El Open Banking propone algo simple en concepto, pero poderoso en la práctica: permitir que los datos financieros —con autorización del cliente— puedan integrarse de forma segura entre distintas instituciones y plataformas.
Esto rompe los silos tradicionales y abre la puerta a ecosistemas donde bancos, fintechs, aseguradoras y proveedores tecnológicos pueden colaborar en tiempo real. El resultado no es solo más innovación de producto, sino una operación mucho más eficiente y conectada.
Desde el punto de vista operativo, uno de los impactos más visibles es la reducción de fricciones. Procesos que antes dependían de documentos físicos, validaciones manuales o consultas fragmentadas ahora pueden resolverse mediante integraciones directas y flujos de datos estructurados. La verificación de ingresos, la validación de cuentas, el análisis de comportamiento financiero y la evaluación de riesgo pueden ejecutarse con mayor velocidad y menor margen de error.
También hay un cambio relevante en la calidad del control. Cuando los datos viajan por interfaces seguras y trazables, cada consulta, cada validación y cada uso de información queda registrado. Esto fortalece el cumplimiento regulatorio, facilita auditorías y mejora la gobernanza de los procesos. La operación deja de ser una “caja negra” y se convierte en un flujo observable y medible.
Otro efecto importante es la posibilidad de diseñar procesos verdaderamente end-to-end. El Open Banking permite conectar etapas que antes estaban desconectadas: originación, evaluación, formalización, desembolso y seguimiento. Al integrar datos externos de forma estructurada, los modelos operativos pueden automatizar decisiones, activar reglas de negocio y disparar validaciones sin intervención humana innecesaria. Así, los equipos dejan de dedicar tiempo a tareas repetitivas y pueden enfocarse en gestión y mejora continua.

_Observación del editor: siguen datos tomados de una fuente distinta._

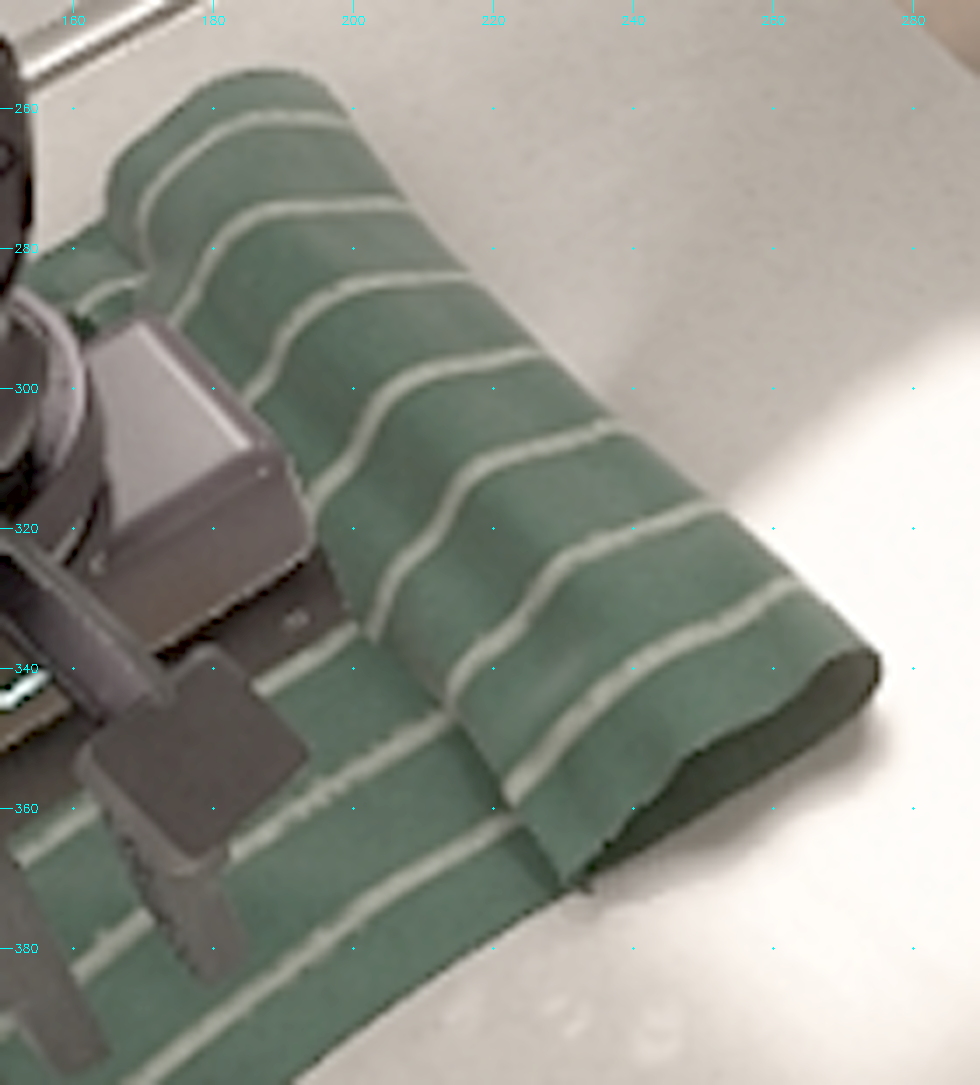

Por supuesto, el avance de Open Banking también eleva el estándar de seguridad y arquitectura tecnológica. No basta con abrir datos: hay que hacerlo con marcos de consentimiento robustos, cifrado, monitoreo y políticas claras de uso. Las organizaciones que obtienen mayor valor son aquellas que combinan apertura con disciplina operativa, integrando ciberseguridad, gestión de identidades y control de accesos como parte natural del diseño de procesos.

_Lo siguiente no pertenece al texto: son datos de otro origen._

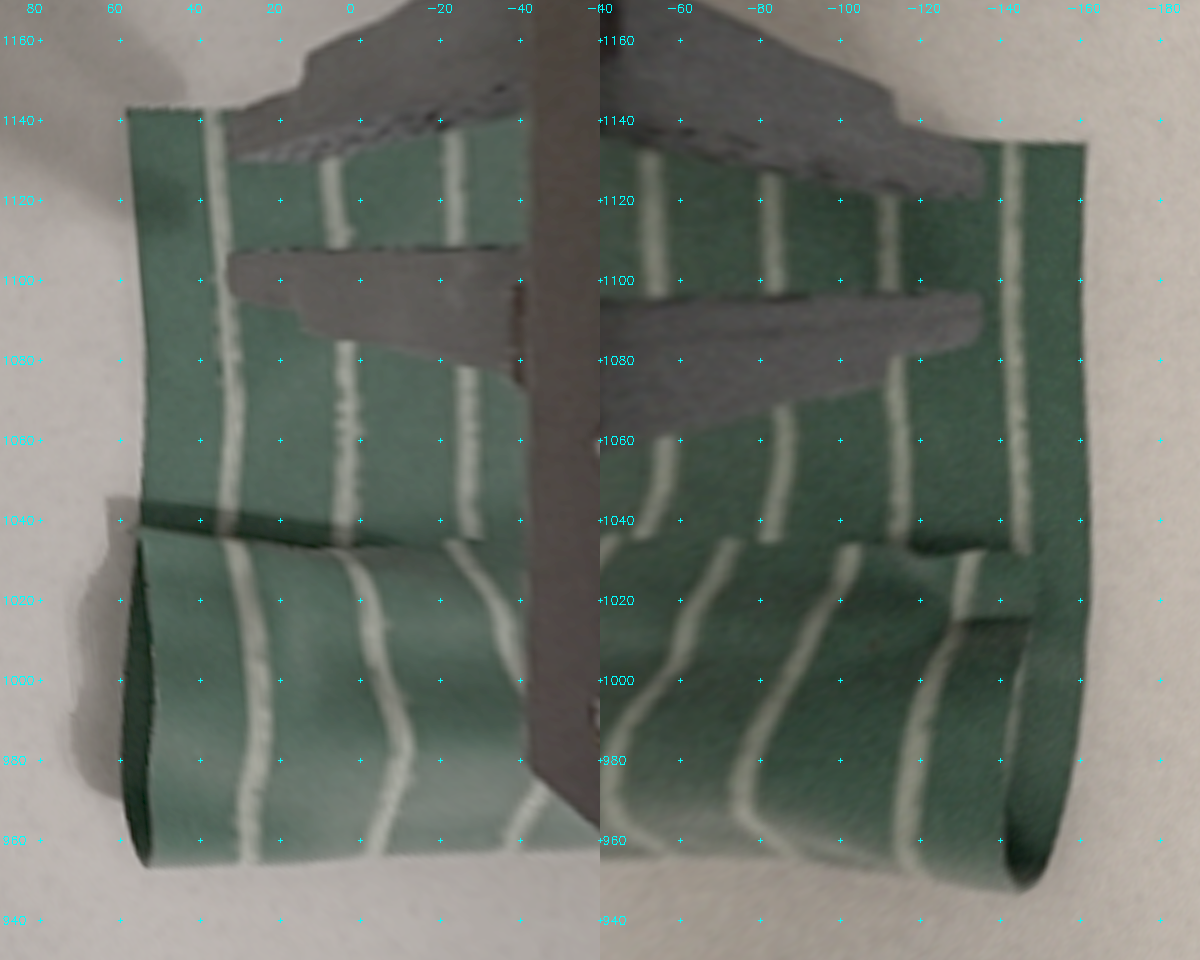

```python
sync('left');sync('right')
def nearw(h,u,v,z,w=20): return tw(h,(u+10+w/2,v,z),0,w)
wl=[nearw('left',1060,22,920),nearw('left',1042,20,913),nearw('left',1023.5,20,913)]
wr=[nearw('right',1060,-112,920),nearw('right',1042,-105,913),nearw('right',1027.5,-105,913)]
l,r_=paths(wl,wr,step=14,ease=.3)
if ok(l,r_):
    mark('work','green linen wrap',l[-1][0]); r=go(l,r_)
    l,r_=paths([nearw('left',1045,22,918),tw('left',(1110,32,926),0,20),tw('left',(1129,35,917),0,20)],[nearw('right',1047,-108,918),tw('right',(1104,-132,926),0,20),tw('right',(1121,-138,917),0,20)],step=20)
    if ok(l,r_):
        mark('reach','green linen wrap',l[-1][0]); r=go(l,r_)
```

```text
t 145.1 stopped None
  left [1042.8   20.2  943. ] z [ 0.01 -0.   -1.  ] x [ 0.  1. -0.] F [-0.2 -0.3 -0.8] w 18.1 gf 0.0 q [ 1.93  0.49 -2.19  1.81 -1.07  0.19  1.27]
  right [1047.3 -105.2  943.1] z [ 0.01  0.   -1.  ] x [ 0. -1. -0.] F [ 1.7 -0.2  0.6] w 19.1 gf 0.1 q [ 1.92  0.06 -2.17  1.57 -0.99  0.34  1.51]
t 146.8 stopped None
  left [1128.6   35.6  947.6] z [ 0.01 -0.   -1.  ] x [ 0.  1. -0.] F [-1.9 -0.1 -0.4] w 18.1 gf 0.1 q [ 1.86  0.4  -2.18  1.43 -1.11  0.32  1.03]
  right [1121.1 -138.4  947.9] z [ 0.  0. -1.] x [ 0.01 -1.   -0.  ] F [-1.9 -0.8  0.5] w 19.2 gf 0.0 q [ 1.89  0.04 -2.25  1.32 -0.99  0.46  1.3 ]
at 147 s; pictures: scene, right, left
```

En los próximos años, veremos que esta herramienta no será solo un “proyecto regulatorio” o una iniciativa de innovación, sino un componente estructural de la operación financiera. Las instituciones que lo integren a su arquitectura de procesos —no solo a sus APIs— lograrán ventajas reales en eficiencia, control y capacidad de crecimiento.

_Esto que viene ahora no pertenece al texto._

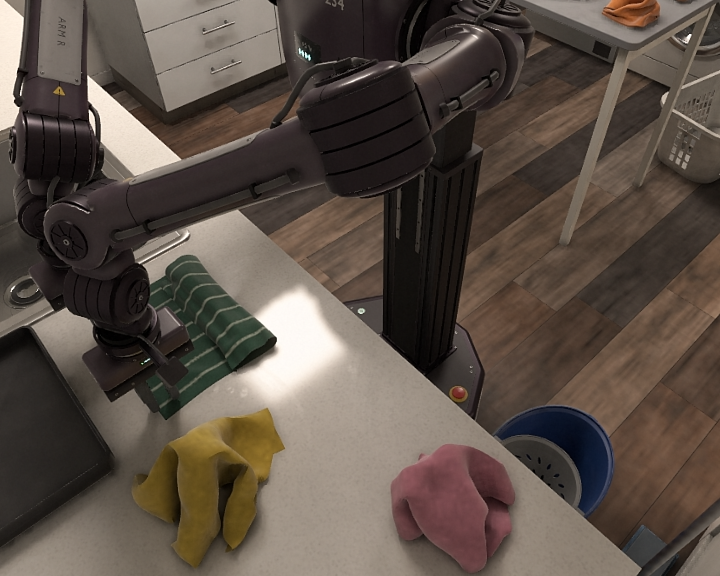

En Cibergestión impulsamos esta evolución mediante modelos operativos digitales, integraciones seguras y procesos end-to-end que convierten los datos en decisiones y las decisiones en resultados medibles. Nuestro enfoque combina tecnología, gobierno del proceso y especialización operativa para que la apertura de datos se traduzca en eficiencia real, menor riesgo y mejor experiencia para clientes y aliados del ecosistema financiero.